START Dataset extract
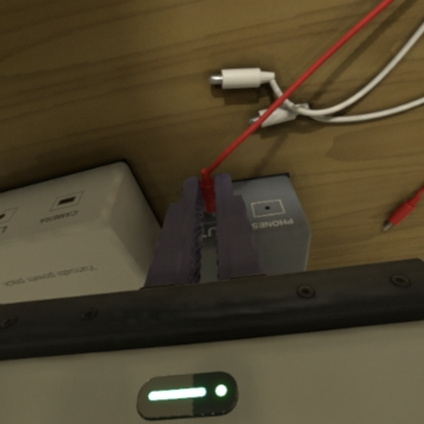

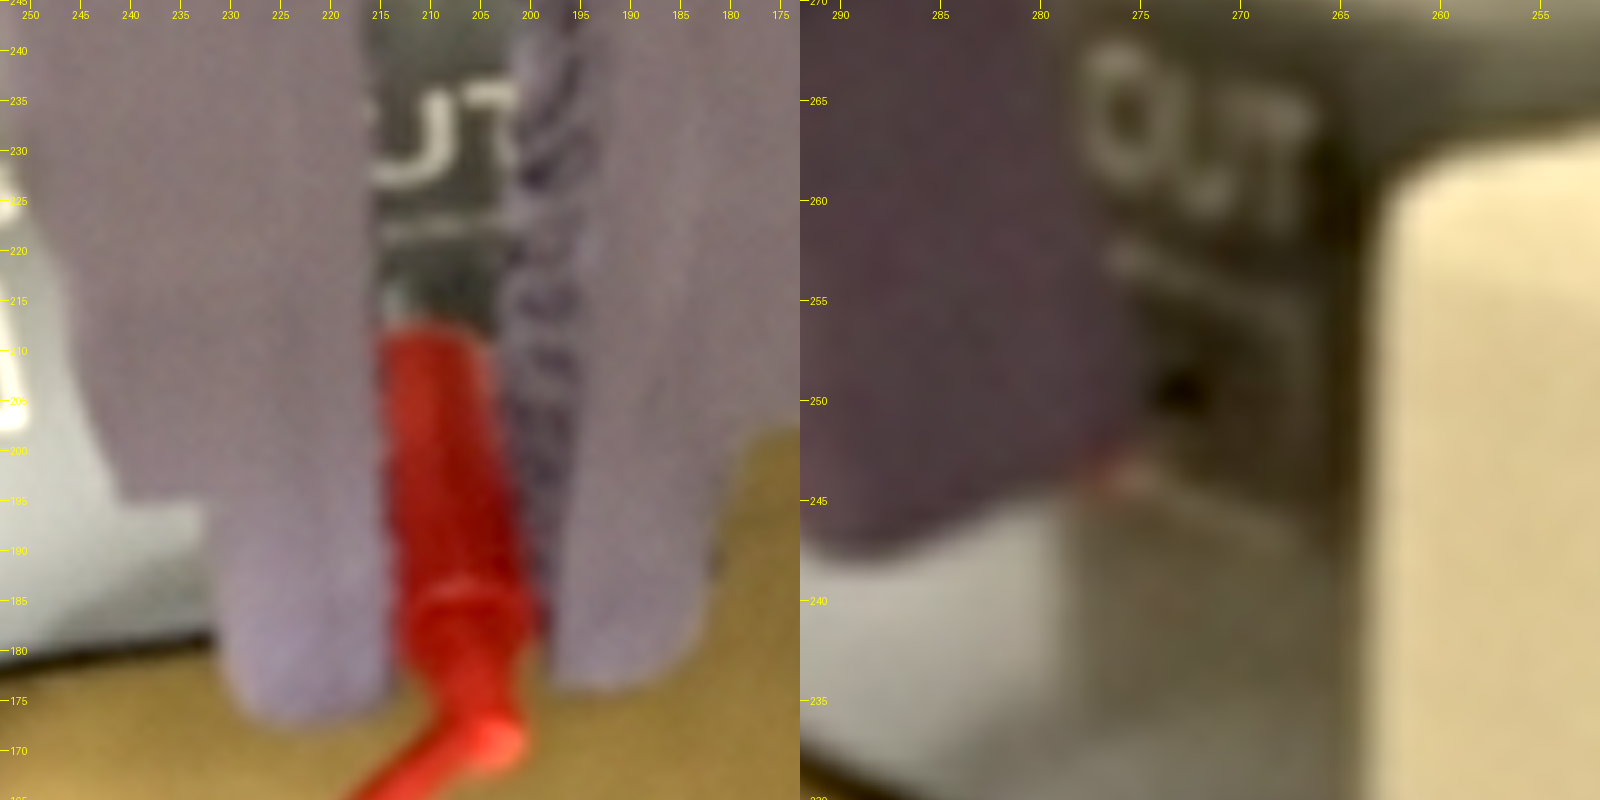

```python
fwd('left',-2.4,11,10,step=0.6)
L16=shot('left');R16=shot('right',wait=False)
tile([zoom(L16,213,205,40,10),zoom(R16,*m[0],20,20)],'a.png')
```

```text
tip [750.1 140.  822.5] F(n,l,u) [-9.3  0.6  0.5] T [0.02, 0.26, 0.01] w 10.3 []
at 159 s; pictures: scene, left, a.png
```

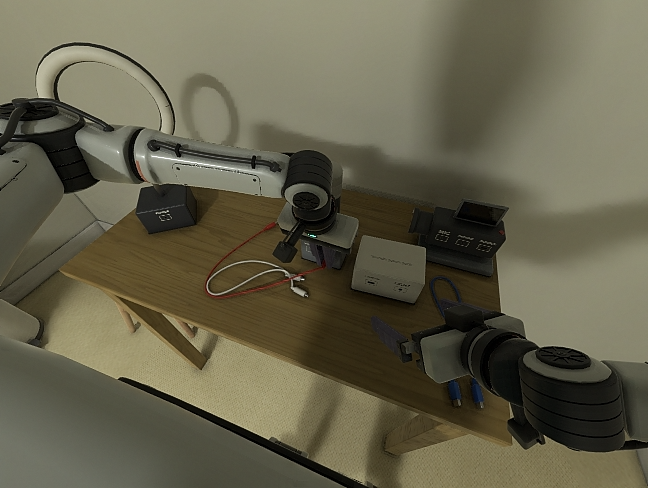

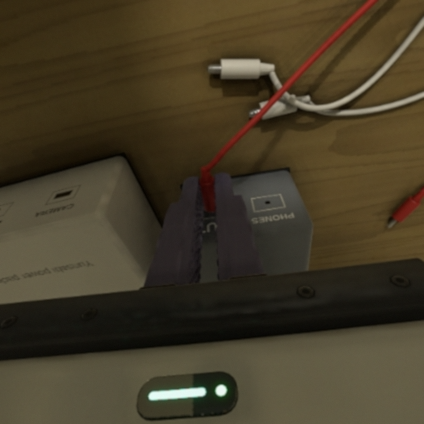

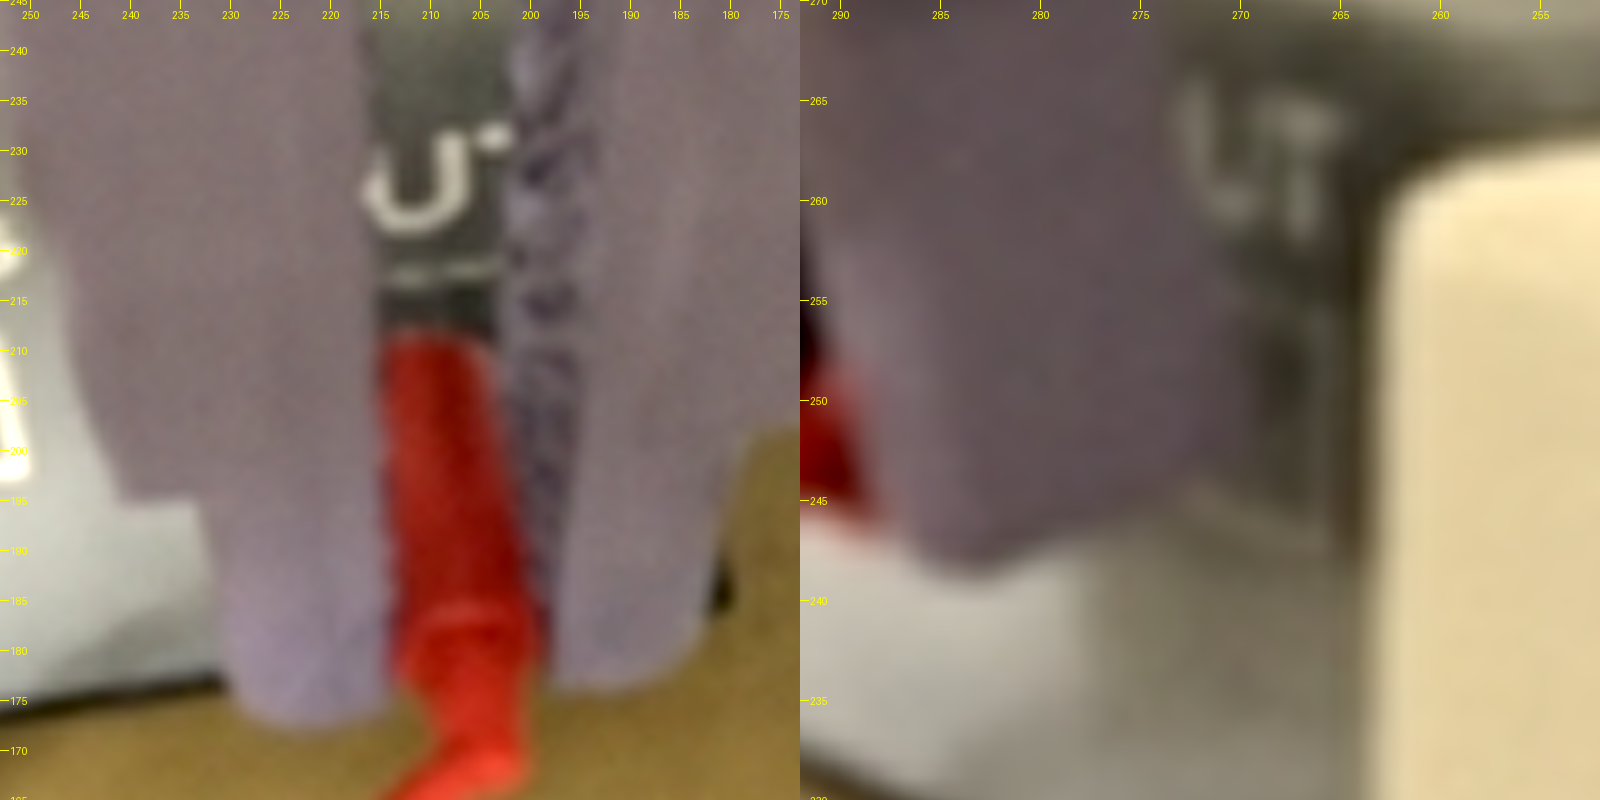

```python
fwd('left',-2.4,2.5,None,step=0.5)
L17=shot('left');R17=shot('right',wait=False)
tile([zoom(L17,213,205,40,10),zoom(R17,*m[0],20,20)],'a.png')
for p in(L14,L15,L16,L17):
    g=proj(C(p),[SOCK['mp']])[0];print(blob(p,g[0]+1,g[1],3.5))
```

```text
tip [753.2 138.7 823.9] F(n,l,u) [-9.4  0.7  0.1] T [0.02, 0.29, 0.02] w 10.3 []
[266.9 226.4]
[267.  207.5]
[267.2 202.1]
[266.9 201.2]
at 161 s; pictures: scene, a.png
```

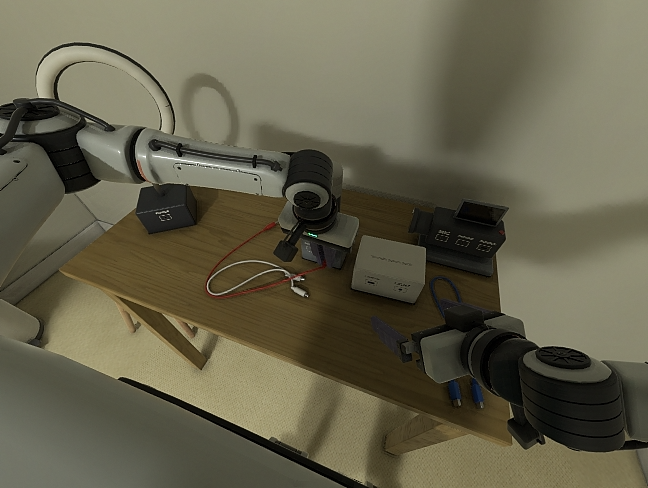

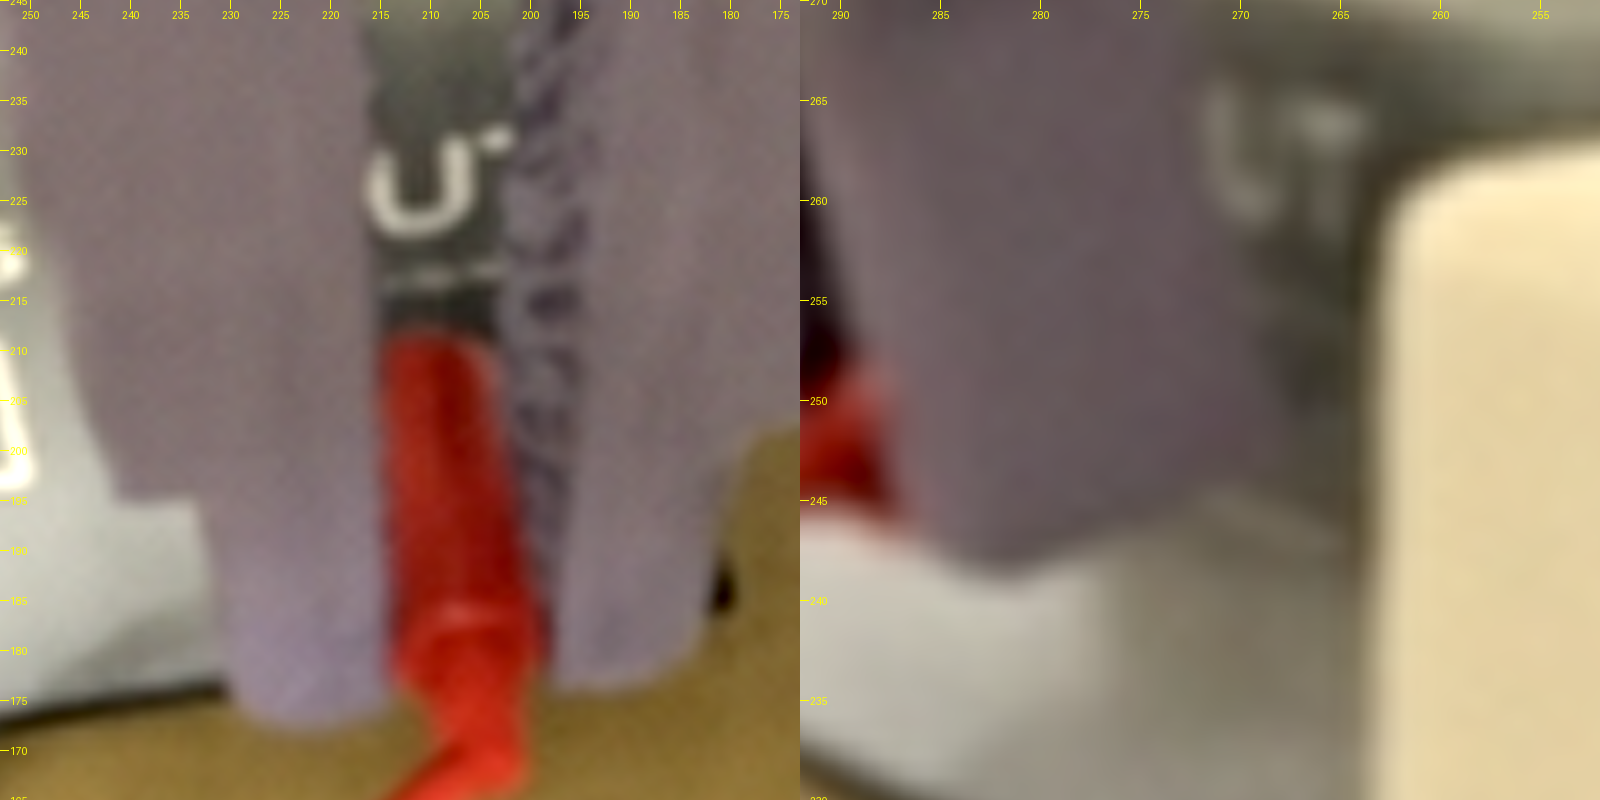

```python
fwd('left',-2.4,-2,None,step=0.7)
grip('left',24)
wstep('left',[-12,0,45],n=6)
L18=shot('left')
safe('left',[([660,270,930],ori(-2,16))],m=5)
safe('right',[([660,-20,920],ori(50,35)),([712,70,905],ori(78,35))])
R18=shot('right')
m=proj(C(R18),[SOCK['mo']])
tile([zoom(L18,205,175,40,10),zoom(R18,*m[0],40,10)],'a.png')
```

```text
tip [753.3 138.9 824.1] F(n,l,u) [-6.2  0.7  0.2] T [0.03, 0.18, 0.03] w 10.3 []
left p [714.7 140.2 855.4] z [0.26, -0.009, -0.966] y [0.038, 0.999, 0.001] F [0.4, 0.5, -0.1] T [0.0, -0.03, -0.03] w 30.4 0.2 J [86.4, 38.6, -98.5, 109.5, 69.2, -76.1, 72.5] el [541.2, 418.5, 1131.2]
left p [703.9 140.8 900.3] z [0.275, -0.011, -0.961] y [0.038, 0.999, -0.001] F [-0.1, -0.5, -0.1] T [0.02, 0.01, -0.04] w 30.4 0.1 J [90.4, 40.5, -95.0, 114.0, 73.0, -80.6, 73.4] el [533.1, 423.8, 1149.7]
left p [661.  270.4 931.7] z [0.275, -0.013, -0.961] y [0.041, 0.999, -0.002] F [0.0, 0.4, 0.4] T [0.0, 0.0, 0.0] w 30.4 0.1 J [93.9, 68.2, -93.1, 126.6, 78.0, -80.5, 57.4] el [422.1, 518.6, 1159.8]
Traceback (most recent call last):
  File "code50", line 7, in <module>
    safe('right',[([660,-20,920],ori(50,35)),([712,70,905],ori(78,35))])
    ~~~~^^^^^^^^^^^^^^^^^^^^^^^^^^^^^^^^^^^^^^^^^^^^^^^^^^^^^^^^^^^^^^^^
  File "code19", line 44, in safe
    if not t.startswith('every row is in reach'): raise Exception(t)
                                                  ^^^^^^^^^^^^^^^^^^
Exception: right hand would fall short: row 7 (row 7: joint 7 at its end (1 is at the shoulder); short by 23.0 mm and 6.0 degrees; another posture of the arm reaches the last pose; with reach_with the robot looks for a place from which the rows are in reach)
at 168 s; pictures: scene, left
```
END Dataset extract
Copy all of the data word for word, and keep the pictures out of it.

```python
fwd('left',-2.4,11,10,step=0.6)
L16=shot('left');R16=shot('right',wait=False)
tile([zoom(L16,213,205,40,10),zoom(R16,*m[0],20,20)],'a.png')
```

```text
tip [750.1 140.  822.5] F(n,l,u) [-9.3  0.6  0.5] T [0.02, 0.26, 0.01] w 10.3 []
at 159 s; pictures: scene, left, a.png
```




```python
fwd('left',-2.4,2.5,None,step=0.5)
L17=shot('left');R17=shot('right',wait=False)
tile([zoom(L17,213,205,40,10),zoom(R17,*m[0],20,20)],'a.png')
for p in(L14,L15,L16,L17):
    g=proj(C(p),[SOCK['mp']])[0];print(blob(p,g[0]+1,g[1],3.5))
```

```text
tip [753.2 138.7 823.9] F(n,l,u) [-9.4  0.7  0.1] T [0.02, 0.29, 0.02] w 10.3 []
[266.9 226.4]
[267.  207.5]
[267.2 202.1]
[266.9 201.2]
at 161 s; pictures: scene, a.png
```



```python
fwd('left',-2.4,-2,None,step=0.7)
grip('left',24)
wstep('left',[-12,0,45],n=6)
L18=shot('left')
safe('left',[([660,270,930],ori(-2,16))],m=5)
safe('right',[([660,-20,920],ori(50,35)),([712,70,905],ori(78,35))])
R18=shot('right')
m=proj(C(R18),[SOCK['mo']])
tile([zoom(L18,205,175,40,10),zoom(R18,*m[0],40,10)],'a.png')
```

```text
tip [753.3 138.9 824.1] F(n,l,u) [-6.2  0.7  0.2] T [0.03, 0.18, 0.03] w 10.3 []
left p [714.7 140.2 855.4] z [0.26, -0.009, -0.966] y [0.038, 0.999, 0.001] F [0.4, 0.5, -0.1] T [0.0, -0.03, -0.03] w 30.4 0.2 J [86.4, 38.6, -98.5, 109.5, 69.2, -76.1, 72.5] el [541.2, 418.5, 1131.2]
left p [703.9 140.8 900.3] z [0.275, -0.011, -0.961] y [0.038, 0.999, -0.001] F [-0.1, -0.5, -0.1] T [0.02, 0.01, -0.04] w 30.4 0.1 J [90.4, 40.5, -95.0, 114.0, 73.0, -80.6, 73.4] el [533.1, 423.8, 1149.7]
left p [661.  270.4 931.7] z [0.275, -0.013, -0.961] y [0.041, 0.999, -0.002] F [0.0, 0.4, 0.4] T [0.0, 0.0, 0.0] w 30.4 0.1 J [93.9, 68.2, -93.1, 126.6, 78.0, -80.5, 57.4] el [422.1, 518.6, 1159.8]
Traceback (most recent call last):
  File "code50", line 7, in <module>
    safe('right',[([660,-20,920],ori(50,35)),([712,70,905],ori(78,35))])
    ~~~~^^^^^^^^^^^^^^^^^^^^^^^^^^^^^^^^^^^^^^^^^^^^^^^^^^^^^^^^^^^^^^^^
  File "code19", line 44, in safe
    if not t.startswith('every row is in reach'): raise Exception(t)
                                                  ^^^^^^^^^^^^^^^^^^
Exception: right hand would fall short: row 7 (row 7: joint 7 at its end (1 is at the shoulder); short by 23.0 mm and 6.0 degrees; another posture of the arm reaches the last pose; with reach_with the robot looks for a place from which the rows are in reach)
at 168 s; pictures: scene, left
```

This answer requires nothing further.